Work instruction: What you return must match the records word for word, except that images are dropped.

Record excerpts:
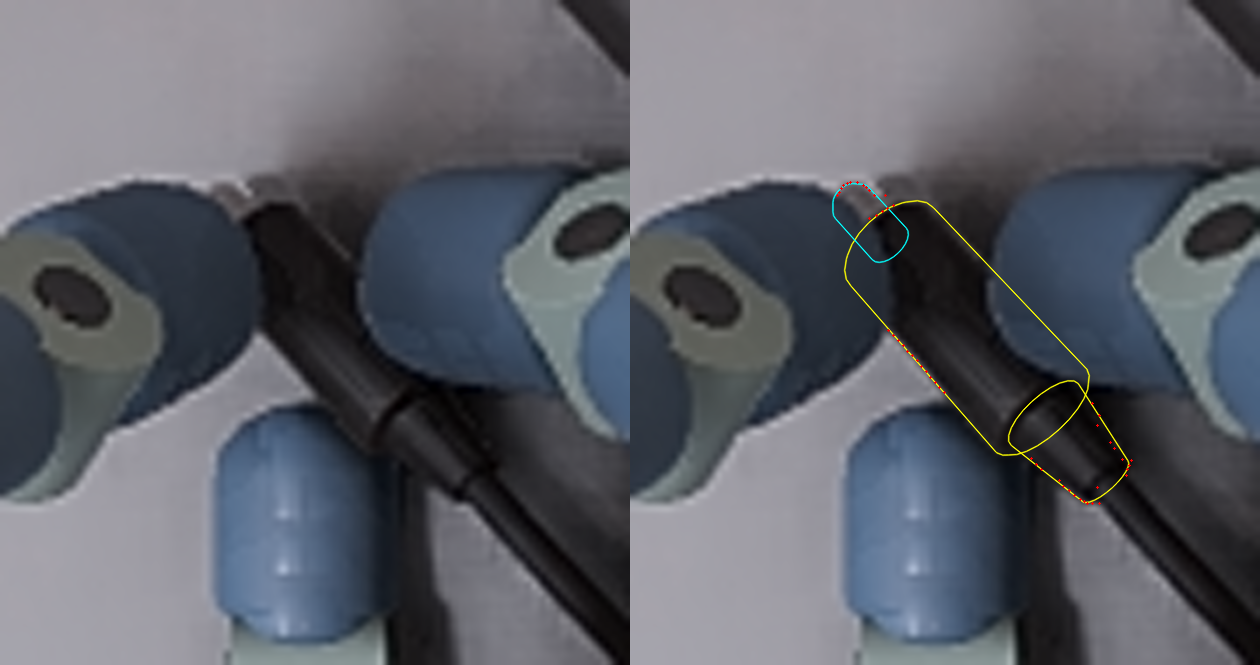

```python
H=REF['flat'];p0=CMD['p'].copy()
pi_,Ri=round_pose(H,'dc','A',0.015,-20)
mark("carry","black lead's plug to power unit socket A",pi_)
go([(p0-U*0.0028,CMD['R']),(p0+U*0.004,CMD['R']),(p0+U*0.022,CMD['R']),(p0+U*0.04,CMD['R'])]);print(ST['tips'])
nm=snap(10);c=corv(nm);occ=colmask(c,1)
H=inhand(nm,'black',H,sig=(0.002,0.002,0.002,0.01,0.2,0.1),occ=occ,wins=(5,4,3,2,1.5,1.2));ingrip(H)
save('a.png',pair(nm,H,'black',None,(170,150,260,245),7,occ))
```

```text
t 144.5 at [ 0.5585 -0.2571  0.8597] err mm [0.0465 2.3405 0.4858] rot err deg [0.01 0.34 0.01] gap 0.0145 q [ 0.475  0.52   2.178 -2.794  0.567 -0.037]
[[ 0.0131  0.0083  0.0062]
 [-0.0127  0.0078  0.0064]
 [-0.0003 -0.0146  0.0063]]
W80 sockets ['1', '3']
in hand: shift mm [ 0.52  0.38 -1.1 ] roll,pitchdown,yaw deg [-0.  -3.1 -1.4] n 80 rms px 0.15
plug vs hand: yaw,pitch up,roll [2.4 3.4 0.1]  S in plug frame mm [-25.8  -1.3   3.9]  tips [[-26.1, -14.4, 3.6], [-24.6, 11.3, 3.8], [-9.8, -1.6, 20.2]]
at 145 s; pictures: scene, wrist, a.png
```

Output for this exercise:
```python
H=REF['flat'];p0=CMD['p'].copy()
pi_,Ri=round_pose(H,'dc','A',0.015,-20)
mark("carry","black lead's plug to power unit socket A",pi_)
go([(p0-U*0.0028,CMD['R']),(p0+U*0.004,CMD['R']),(p0+U*0.022,CMD['R']),(p0+U*0.04,CMD['R'])]);print(ST['tips'])
nm=snap(10);c=corv(nm);occ=colmask(c,1)
H=inhand(nm,'black',H,sig=(0.002,0.002,0.002,0.01,0.2,0.1),occ=occ,wins=(5,4,3,2,1.5,1.2));ingrip(H)
save('a.png',pair(nm,H,'black',None,(170,150,260,245),7,occ))
```

```text
t 144.5 at [ 0.5585 -0.2571  0.8597] err mm [0.0465 2.3405 0.4858] rot err deg [0.01 0.34 0.01] gap 0.0145 q [ 0.475  0.52   2.178 -2.794  0.567 -0.037]
[[ 0.0131  0.0083  0.0062]
 [-0.0127  0.0078  0.0064]
 [-0.0003 -0.0146  0.0063]]
W80 sockets ['1', '3']
in hand: shift mm [ 0.52  0.38 -1.1 ] roll,pitchdown,yaw deg [-0.  -3.1 -1.4] n 80 rms px 0.15
plug vs hand: yaw,pitch up,roll [2.4 3.4 0.1]  S in plug frame mm [-25.8  -1.3   3.9]  tips [[-26.1, -14.4, 3.6], [-24.6, 11.3, 3.8], [-9.8, -1.6, 20.2]]
at 145 s; pictures: scene, wrist, a.png
```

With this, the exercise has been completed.